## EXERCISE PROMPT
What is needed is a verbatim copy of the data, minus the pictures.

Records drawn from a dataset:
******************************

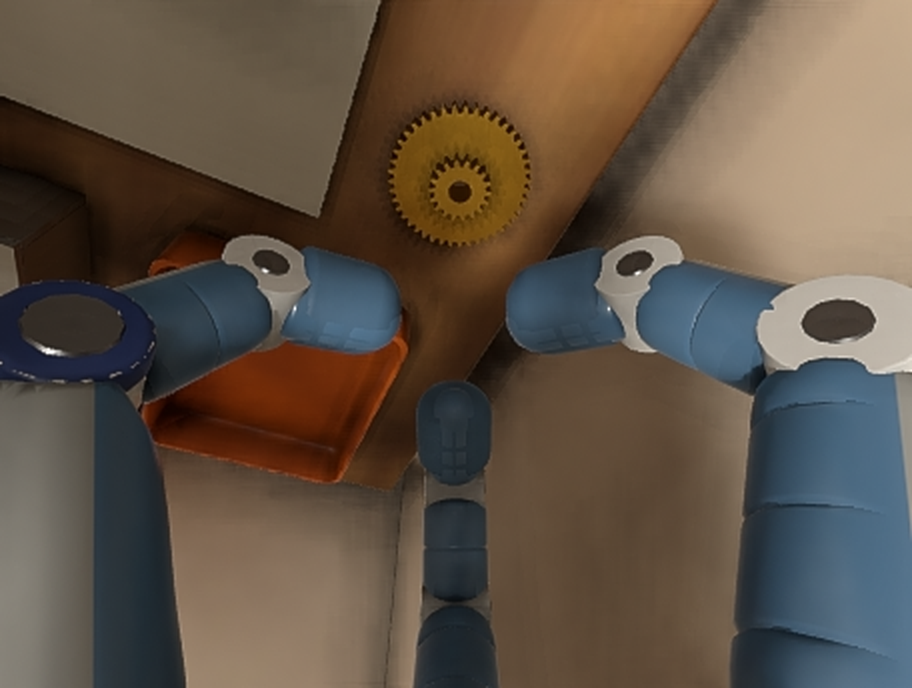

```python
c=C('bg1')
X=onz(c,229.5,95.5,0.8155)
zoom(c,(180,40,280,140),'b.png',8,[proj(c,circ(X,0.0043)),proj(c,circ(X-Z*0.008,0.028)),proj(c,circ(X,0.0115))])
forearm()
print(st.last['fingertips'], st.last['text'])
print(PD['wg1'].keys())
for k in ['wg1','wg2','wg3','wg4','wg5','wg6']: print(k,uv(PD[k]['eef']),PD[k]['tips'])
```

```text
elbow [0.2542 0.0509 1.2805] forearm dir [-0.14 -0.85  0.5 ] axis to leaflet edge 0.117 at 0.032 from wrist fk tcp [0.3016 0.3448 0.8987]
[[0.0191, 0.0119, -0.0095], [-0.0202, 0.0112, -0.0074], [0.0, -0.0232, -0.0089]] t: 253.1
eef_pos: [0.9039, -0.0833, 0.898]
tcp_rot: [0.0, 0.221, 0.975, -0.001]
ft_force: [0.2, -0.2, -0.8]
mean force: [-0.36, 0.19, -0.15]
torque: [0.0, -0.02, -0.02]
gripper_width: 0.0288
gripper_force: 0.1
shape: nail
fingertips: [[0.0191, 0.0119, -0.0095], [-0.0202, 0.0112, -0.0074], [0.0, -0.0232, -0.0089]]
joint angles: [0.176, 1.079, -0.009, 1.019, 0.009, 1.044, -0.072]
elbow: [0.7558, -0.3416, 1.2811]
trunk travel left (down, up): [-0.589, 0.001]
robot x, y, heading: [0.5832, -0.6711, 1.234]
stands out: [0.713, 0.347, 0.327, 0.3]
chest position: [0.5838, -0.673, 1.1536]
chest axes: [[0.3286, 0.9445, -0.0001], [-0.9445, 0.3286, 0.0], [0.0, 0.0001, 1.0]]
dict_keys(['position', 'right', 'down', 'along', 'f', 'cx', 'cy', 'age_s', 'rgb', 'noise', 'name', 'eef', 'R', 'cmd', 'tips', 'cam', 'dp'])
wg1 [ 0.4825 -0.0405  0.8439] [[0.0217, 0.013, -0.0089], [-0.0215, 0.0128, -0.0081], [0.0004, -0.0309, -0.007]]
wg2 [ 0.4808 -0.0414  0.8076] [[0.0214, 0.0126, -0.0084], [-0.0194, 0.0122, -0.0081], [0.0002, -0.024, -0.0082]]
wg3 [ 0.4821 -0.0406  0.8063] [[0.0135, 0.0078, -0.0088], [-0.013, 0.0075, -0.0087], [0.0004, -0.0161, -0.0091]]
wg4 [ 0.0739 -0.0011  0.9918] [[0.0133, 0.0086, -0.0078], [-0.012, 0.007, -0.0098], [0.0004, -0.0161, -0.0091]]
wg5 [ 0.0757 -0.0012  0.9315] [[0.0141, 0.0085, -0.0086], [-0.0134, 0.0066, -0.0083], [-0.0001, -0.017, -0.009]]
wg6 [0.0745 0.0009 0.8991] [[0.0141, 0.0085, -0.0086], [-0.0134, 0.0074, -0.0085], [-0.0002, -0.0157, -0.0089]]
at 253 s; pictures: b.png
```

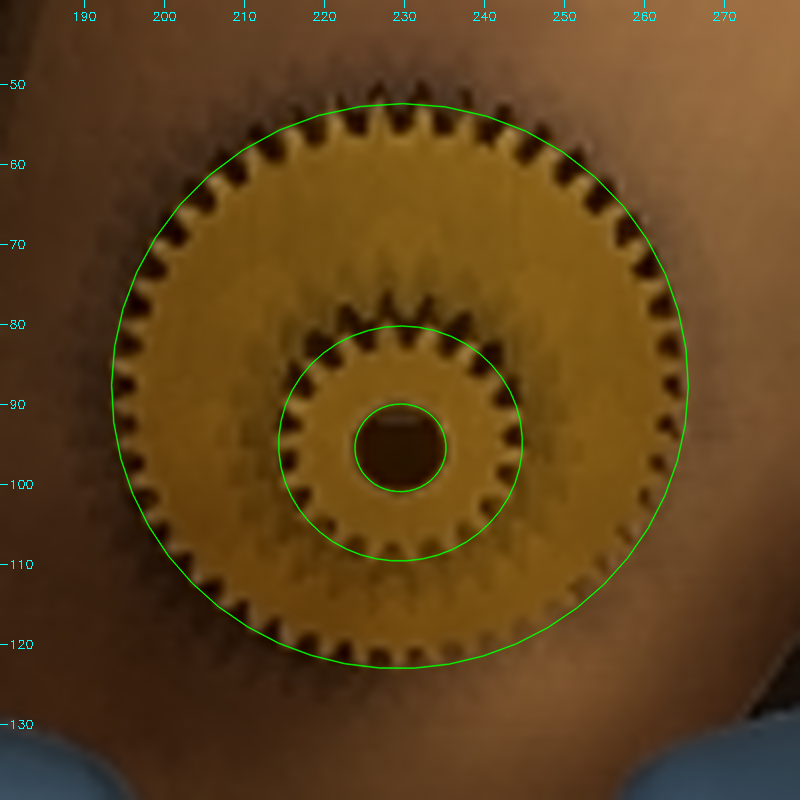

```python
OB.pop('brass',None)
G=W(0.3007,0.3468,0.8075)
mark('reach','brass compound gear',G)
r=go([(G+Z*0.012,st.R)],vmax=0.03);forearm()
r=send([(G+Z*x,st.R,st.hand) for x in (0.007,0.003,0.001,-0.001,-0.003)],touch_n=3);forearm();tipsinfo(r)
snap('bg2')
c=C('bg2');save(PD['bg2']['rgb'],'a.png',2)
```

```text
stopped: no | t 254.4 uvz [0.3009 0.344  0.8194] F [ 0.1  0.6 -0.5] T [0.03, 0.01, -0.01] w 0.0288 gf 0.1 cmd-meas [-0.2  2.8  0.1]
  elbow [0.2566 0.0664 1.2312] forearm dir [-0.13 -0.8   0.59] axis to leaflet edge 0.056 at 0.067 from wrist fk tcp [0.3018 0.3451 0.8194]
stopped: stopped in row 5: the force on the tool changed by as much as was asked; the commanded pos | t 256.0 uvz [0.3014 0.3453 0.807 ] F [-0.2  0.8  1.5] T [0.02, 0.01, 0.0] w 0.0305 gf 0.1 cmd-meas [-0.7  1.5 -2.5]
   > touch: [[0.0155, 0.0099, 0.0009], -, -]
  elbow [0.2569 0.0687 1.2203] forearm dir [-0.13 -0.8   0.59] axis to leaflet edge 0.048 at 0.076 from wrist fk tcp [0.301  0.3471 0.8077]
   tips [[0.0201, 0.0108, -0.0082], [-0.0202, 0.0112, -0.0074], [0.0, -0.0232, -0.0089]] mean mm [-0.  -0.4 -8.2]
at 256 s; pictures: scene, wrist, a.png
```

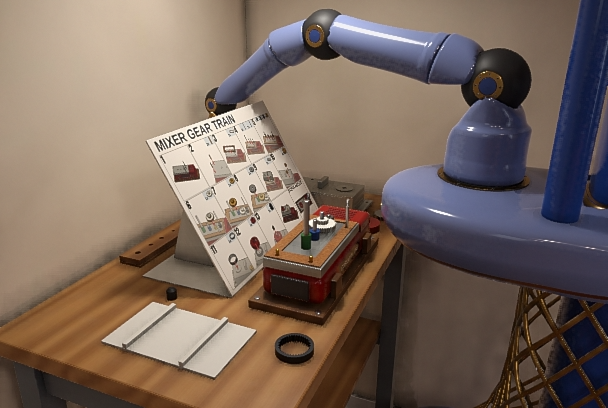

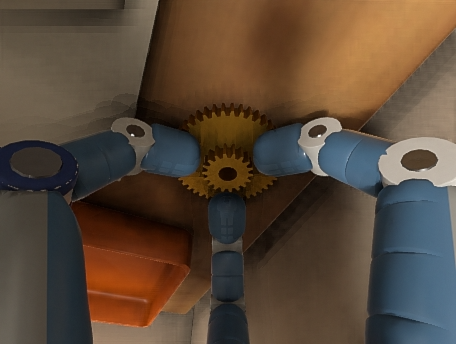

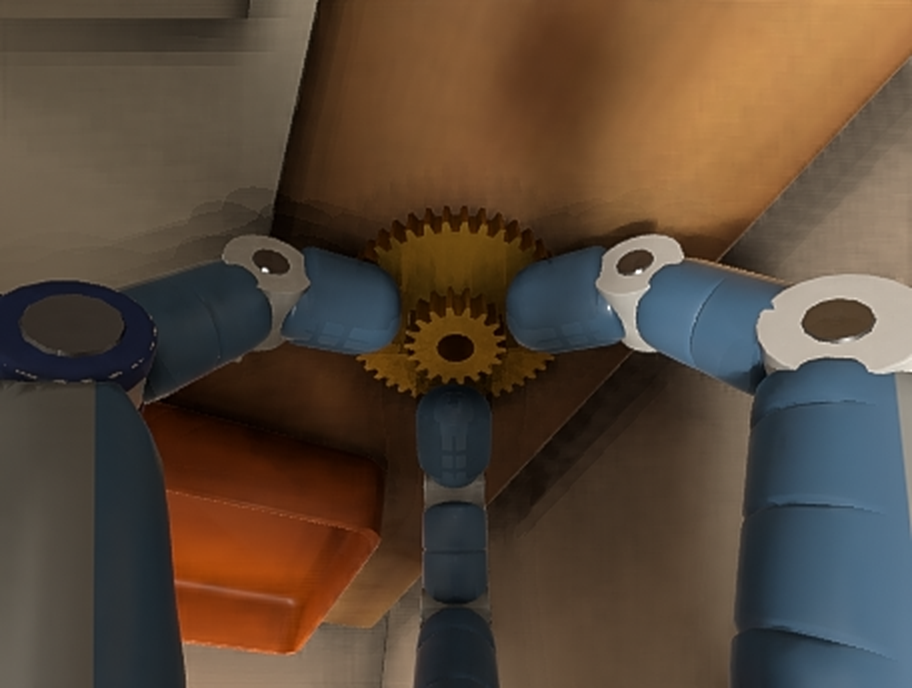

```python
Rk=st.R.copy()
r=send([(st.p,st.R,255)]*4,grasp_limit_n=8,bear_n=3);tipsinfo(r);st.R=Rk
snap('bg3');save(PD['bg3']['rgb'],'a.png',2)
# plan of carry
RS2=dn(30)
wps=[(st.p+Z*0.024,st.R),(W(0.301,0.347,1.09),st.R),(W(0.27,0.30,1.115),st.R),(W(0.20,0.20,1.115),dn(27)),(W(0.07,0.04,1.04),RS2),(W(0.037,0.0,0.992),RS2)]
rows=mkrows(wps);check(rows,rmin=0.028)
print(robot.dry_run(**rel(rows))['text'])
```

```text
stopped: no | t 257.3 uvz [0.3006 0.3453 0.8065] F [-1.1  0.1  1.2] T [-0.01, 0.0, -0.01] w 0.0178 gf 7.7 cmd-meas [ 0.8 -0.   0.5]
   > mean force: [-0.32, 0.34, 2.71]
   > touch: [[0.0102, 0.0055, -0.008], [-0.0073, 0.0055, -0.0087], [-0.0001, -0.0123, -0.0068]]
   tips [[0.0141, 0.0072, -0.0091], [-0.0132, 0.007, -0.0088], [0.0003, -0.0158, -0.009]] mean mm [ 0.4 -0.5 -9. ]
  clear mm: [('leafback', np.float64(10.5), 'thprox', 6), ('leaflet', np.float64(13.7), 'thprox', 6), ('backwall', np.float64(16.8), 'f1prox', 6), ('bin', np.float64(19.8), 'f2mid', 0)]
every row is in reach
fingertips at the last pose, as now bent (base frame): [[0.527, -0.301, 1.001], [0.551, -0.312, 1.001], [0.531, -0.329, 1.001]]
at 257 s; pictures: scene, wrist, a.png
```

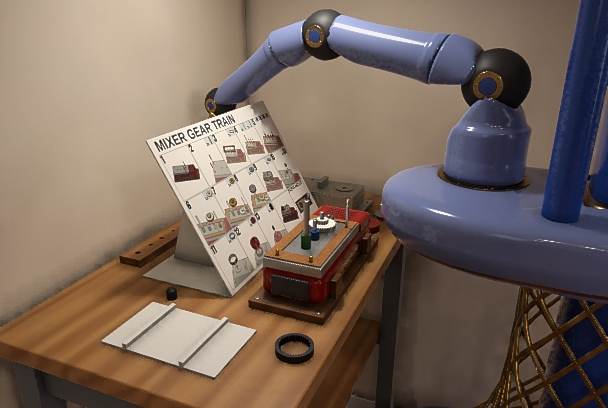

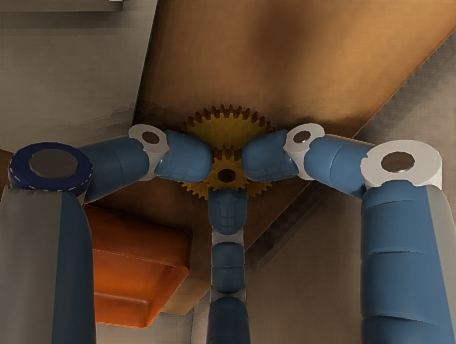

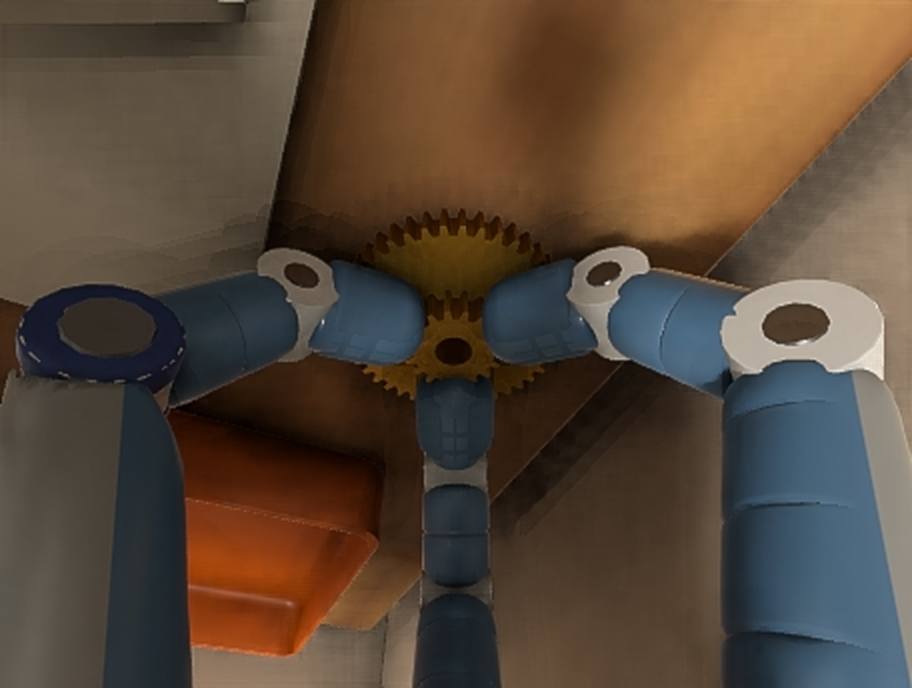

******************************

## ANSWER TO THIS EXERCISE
```python
c=C('bg1')
X=onz(c,229.5,95.5,0.8155)
zoom(c,(180,40,280,140),'b.png',8,[proj(c,circ(X,0.0043)),proj(c,circ(X-Z*0.008,0.028)),proj(c,circ(X,0.0115))])
forearm()
print(st.last['fingertips'], st.last['text'])
print(PD['wg1'].keys())
for k in ['wg1','wg2','wg3','wg4','wg5','wg6']: print(k,uv(PD[k]['eef']),PD[k]['tips'])
```

```text
elbow [0.2542 0.0509 1.2805] forearm dir [-0.14 -0.85  0.5 ] axis to leaflet edge 0.117 at 0.032 from wrist fk tcp [0.3016 0.3448 0.8987]
[[0.0191, 0.0119, -0.0095], [-0.0202, 0.0112, -0.0074], [0.0, -0.0232, -0.0089]] t: 253.1
eef_pos: [0.9039, -0.0833, 0.898]
tcp_rot: [0.0, 0.221, 0.975, -0.001]
ft_force: [0.2, -0.2, -0.8]
mean force: [-0.36, 0.19, -0.15]
torque: [0.0, -0.02, -0.02]
gripper_width: 0.0288
gripper_force: 0.1
shape: nail
fingertips: [[0.0191, 0.0119, -0.0095], [-0.0202, 0.0112, -0.0074], [0.0, -0.0232, -0.0089]]
joint angles: [0.176, 1.079, -0.009, 1.019, 0.009, 1.044, -0.072]
elbow: [0.7558, -0.3416, 1.2811]
trunk travel left (down, up): [-0.589, 0.001]
robot x, y, heading: [0.5832, -0.6711, 1.234]
stands out: [0.713, 0.347, 0.327, 0.3]
chest position: [0.5838, -0.673, 1.1536]
chest axes: [[0.3286, 0.9445, -0.0001], [-0.9445, 0.3286, 0.0], [0.0, 0.0001, 1.0]]
dict_keys(['position', 'right', 'down', 'along', 'f', 'cx', 'cy', 'age_s', 'rgb', 'noise', 'name', 'eef', 'R', 'cmd', 'tips', 'cam', 'dp'])
wg1 [ 0.4825 -0.0405  0.8439] [[0.0217, 0.013, -0.0089], [-0.0215, 0.0128, -0.0081], [0.0004, -0.0309, -0.007]]
wg2 [ 0.4808 -0.0414  0.8076] [[0.0214, 0.0126, -0.0084], [-0.0194, 0.0122, -0.0081], [0.0002, -0.024, -0.0082]]
wg3 [ 0.4821 -0.0406  0.8063] [[0.0135, 0.0078, -0.0088], [-0.013, 0.0075, -0.0087], [0.0004, -0.0161, -0.0091]]
wg4 [ 0.0739 -0.0011  0.9918] [[0.0133, 0.0086, -0.0078], [-0.012, 0.007, -0.0098], [0.0004, -0.0161, -0.0091]]
wg5 [ 0.0757 -0.0012  0.9315] [[0.0141, 0.0085, -0.0086], [-0.0134, 0.0066, -0.0083], [-0.0001, -0.017, -0.009]]
wg6 [0.0745 0.0009 0.8991] [[0.0141, 0.0085, -0.0086], [-0.0134, 0.0074, -0.0085], [-0.0002, -0.0157, -0.0089]]
at 253 s; pictures: b.png
```


```python
OB.pop('brass',None)
G=W(0.3007,0.3468,0.8075)
mark('reach','brass compound gear',G)
r=go([(G+Z*0.012,st.R)],vmax=0.03);forearm()
r=send([(G+Z*x,st.R,st.hand) for x in (0.007,0.003,0.001,-0.001,-0.003)],touch_n=3);forearm();tipsinfo(r)
snap('bg2')
c=C('bg2');save(PD['bg2']['rgb'],'a.png',2)
```

```text
stopped: no | t 254.4 uvz [0.3009 0.344  0.8194] F [ 0.1  0.6 -0.5] T [0.03, 0.01, -0.01] w 0.0288 gf 0.1 cmd-meas [-0.2  2.8  0.1]
  elbow [0.2566 0.0664 1.2312] forearm dir [-0.13 -0.8   0.59] axis to leaflet edge 0.056 at 0.067 from wrist fk tcp [0.3018 0.3451 0.8194]
stopped: stopped in row 5: the force on the tool changed by as much as was asked; the commanded pos | t 256.0 uvz [0.3014 0.3453 0.807 ] F [-0.2  0.8  1.5] T [0.02, 0.01, 0.0] w 0.0305 gf 0.1 cmd-meas [-0.7  1.5 -2.5]
   > touch: [[0.0155, 0.0099, 0.0009], -, -]
  elbow [0.2569 0.0687 1.2203] forearm dir [-0.13 -0.8   0.59] axis to leaflet edge 0.048 at 0.076 from wrist fk tcp [0.301  0.3471 0.8077]
   tips [[0.0201, 0.0108, -0.0082], [-0.0202, 0.0112, -0.0074], [0.0, -0.0232, -0.0089]] mean mm [-0.  -0.4 -8.2]
at 256 s; pictures: scene, wrist, a.png
```




```python
Rk=st.R.copy()
r=send([(st.p,st.R,255)]*4,grasp_limit_n=8,bear_n=3);tipsinfo(r);st.R=Rk
snap('bg3');save(PD['bg3']['rgb'],'a.png',2)
# plan of carry
RS2=dn(30)
wps=[(st.p+Z*0.024,st.R),(W(0.301,0.347,1.09),st.R),(W(0.27,0.30,1.115),st.R),(W(0.20,0.20,1.115),dn(27)),(W(0.07,0.04,1.04),RS2),(W(0.037,0.0,0.992),RS2)]
rows=mkrows(wps);check(rows,rmin=0.028)
print(robot.dry_run(**rel(rows))['text'])
```

```text
stopped: no | t 257.3 uvz [0.3006 0.3453 0.8065] F [-1.1  0.1  1.2] T [-0.01, 0.0, -0.01] w 0.0178 gf 7.7 cmd-meas [ 0.8 -0.   0.5]
   > mean force: [-0.32, 0.34, 2.71]
   > touch: [[0.0102, 0.0055, -0.008], [-0.0073, 0.0055, -0.0087], [-0.0001, -0.0123, -0.0068]]
   tips [[0.0141, 0.0072, -0.0091], [-0.0132, 0.007, -0.0088], [0.0003, -0.0158, -0.009]] mean mm [ 0.4 -0.5 -9. ]
  clear mm: [('leafback', np.float64(10.5), 'thprox', 6), ('leaflet', np.float64(13.7), 'thprox', 6), ('backwall', np.float64(16.8), 'f1prox', 6), ('bin', np.float64(19.8), 'f2mid', 0)]
every row is in reach
fingertips at the last pose, as now bent (base frame): [[0.527, -0.301, 1.001], [0.551, -0.312, 1.001], [0.531, -0.329, 1.001]]
at 257 s; pictures: scene, wrist, a.png
```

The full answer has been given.